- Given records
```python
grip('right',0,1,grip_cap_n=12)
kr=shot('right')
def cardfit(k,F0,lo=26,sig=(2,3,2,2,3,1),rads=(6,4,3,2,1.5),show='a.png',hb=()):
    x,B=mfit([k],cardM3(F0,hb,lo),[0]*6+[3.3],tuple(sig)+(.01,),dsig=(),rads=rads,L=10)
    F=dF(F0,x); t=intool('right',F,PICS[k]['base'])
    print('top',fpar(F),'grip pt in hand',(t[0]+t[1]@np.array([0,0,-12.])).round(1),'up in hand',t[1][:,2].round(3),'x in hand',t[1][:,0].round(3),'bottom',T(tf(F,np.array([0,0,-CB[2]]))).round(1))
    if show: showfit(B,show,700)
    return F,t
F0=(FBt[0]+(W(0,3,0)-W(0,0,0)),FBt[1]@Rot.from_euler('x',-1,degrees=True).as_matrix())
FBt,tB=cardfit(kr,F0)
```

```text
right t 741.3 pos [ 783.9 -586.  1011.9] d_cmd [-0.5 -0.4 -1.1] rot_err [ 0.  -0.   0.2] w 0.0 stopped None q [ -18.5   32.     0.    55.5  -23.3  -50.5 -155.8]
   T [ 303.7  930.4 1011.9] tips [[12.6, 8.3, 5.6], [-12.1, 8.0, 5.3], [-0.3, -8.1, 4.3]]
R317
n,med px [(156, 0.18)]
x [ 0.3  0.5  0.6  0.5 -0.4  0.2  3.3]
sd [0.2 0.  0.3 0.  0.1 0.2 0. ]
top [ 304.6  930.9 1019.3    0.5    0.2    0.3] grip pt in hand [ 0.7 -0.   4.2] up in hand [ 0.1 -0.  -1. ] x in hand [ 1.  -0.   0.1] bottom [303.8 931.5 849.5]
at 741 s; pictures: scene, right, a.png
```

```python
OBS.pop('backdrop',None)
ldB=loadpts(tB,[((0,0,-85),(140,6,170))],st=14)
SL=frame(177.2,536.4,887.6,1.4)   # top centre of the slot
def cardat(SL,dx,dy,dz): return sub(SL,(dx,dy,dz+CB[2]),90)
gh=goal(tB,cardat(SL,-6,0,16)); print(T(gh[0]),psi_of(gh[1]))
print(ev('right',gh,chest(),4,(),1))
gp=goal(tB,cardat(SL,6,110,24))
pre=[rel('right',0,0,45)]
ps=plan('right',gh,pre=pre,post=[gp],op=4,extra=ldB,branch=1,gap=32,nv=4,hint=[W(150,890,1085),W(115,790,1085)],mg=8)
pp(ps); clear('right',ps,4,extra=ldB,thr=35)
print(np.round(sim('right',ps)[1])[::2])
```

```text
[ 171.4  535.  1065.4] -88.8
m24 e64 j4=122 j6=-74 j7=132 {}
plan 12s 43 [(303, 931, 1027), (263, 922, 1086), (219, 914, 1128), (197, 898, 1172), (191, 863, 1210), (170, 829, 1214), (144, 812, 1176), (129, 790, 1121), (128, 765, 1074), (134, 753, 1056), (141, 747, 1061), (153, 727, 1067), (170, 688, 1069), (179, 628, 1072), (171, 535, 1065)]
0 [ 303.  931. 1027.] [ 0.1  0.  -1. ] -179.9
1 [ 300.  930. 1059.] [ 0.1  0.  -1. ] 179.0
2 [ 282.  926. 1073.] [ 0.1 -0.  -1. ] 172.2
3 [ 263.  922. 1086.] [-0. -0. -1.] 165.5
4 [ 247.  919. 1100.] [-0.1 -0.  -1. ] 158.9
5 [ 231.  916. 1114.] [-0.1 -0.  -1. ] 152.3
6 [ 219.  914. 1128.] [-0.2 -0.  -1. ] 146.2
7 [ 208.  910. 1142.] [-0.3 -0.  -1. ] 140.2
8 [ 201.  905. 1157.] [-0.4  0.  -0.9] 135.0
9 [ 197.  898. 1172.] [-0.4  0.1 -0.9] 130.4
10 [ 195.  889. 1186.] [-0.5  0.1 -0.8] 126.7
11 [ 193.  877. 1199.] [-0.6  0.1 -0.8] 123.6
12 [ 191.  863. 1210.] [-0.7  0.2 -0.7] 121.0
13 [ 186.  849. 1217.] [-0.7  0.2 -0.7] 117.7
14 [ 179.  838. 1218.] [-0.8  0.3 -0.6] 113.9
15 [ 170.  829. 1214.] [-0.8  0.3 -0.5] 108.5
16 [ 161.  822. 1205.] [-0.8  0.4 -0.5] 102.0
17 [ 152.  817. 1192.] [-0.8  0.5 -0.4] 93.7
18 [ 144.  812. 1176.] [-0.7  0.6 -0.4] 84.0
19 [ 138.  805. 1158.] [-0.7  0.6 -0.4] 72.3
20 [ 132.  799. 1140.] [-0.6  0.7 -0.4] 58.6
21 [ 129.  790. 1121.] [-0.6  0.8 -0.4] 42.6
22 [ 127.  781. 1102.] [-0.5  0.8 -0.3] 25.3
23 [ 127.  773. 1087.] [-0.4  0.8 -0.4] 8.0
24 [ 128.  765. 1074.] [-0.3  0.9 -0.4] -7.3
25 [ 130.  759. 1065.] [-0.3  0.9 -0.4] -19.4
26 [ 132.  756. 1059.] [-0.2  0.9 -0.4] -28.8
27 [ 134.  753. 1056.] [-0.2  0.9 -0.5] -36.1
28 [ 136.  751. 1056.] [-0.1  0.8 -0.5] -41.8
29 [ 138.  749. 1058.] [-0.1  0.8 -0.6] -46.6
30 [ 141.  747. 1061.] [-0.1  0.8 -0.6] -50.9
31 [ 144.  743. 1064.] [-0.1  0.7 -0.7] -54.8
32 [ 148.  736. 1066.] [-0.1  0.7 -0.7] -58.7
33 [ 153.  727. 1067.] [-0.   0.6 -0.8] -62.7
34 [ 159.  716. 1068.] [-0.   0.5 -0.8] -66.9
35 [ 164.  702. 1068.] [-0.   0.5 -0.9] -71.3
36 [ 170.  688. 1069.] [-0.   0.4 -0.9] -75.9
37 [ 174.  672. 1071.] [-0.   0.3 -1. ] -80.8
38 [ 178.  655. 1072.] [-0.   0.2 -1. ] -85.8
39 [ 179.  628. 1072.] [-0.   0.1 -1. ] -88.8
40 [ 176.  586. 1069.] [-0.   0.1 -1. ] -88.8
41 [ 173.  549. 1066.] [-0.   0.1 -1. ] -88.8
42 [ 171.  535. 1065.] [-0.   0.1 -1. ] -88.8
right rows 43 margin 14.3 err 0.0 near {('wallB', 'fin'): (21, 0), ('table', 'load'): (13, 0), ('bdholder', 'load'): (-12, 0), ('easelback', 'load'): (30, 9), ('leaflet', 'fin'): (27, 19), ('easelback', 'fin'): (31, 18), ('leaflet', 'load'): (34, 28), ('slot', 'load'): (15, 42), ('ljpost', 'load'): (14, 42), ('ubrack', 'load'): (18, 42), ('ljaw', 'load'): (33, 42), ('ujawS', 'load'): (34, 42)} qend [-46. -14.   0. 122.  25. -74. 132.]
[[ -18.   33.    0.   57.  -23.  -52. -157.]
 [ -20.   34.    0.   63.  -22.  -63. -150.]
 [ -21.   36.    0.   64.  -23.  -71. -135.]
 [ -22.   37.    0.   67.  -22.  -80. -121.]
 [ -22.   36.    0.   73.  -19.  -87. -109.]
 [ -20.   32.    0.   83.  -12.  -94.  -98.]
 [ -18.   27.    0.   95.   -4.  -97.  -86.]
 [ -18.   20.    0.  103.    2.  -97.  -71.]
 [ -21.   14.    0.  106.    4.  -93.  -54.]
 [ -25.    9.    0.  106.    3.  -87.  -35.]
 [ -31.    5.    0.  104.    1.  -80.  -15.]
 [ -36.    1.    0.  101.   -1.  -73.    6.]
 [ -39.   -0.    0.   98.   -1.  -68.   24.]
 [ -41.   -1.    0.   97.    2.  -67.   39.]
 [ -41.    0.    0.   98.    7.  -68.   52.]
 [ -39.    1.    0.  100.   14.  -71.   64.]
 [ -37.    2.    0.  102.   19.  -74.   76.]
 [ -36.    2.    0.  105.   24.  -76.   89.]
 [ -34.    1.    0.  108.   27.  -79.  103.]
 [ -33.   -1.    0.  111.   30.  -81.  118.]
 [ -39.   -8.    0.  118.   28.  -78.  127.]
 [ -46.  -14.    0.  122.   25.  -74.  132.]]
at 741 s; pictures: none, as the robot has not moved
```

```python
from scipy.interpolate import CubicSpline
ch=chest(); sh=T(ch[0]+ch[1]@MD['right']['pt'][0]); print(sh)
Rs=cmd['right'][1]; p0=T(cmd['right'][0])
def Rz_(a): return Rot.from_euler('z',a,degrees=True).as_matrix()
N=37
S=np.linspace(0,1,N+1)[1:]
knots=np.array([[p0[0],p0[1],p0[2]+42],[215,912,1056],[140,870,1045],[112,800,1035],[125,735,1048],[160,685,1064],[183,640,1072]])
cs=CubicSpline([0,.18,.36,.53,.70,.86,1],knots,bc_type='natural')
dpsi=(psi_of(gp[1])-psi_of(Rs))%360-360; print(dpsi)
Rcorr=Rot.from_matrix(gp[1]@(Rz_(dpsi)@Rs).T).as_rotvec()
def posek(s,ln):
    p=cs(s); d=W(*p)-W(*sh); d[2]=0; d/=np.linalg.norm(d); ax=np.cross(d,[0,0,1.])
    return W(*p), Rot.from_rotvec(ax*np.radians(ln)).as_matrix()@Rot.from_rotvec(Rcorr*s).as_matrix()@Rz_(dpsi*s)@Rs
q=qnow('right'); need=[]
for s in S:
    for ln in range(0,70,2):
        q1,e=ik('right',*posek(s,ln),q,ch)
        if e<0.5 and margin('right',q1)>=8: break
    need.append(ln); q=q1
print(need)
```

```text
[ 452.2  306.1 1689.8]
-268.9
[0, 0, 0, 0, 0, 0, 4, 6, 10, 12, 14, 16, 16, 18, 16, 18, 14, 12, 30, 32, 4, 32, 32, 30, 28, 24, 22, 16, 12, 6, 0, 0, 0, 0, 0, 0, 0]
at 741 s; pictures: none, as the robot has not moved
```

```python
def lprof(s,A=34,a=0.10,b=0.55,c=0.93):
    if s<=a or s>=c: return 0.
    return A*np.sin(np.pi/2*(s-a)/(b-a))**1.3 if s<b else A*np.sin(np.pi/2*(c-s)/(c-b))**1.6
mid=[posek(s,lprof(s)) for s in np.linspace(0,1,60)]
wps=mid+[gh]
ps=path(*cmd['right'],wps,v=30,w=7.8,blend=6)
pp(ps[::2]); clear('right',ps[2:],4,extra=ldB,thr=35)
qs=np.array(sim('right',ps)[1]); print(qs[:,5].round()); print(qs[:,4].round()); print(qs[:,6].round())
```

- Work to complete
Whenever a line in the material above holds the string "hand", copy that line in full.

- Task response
    print('top',fpar(F),'grip pt in hand',(t[0]+t[1]@np.array([0,0,-12.])).round(1),'up in hand',t[1][:,2].round(3),'x in hand',t[1][:,0].round(3),'bottom',T(tf(F,np.array([0,0,-CB[2]]))).round(1))
top [ 304.6  930.9 1019.3    0.5    0.2    0.3] grip pt in hand [ 0.7 -0.   4.2] up in hand [ 0.1 -0.  -1. ] x in hand [ 1.  -0.   0.1] bottom [303.8 931.5 849.5]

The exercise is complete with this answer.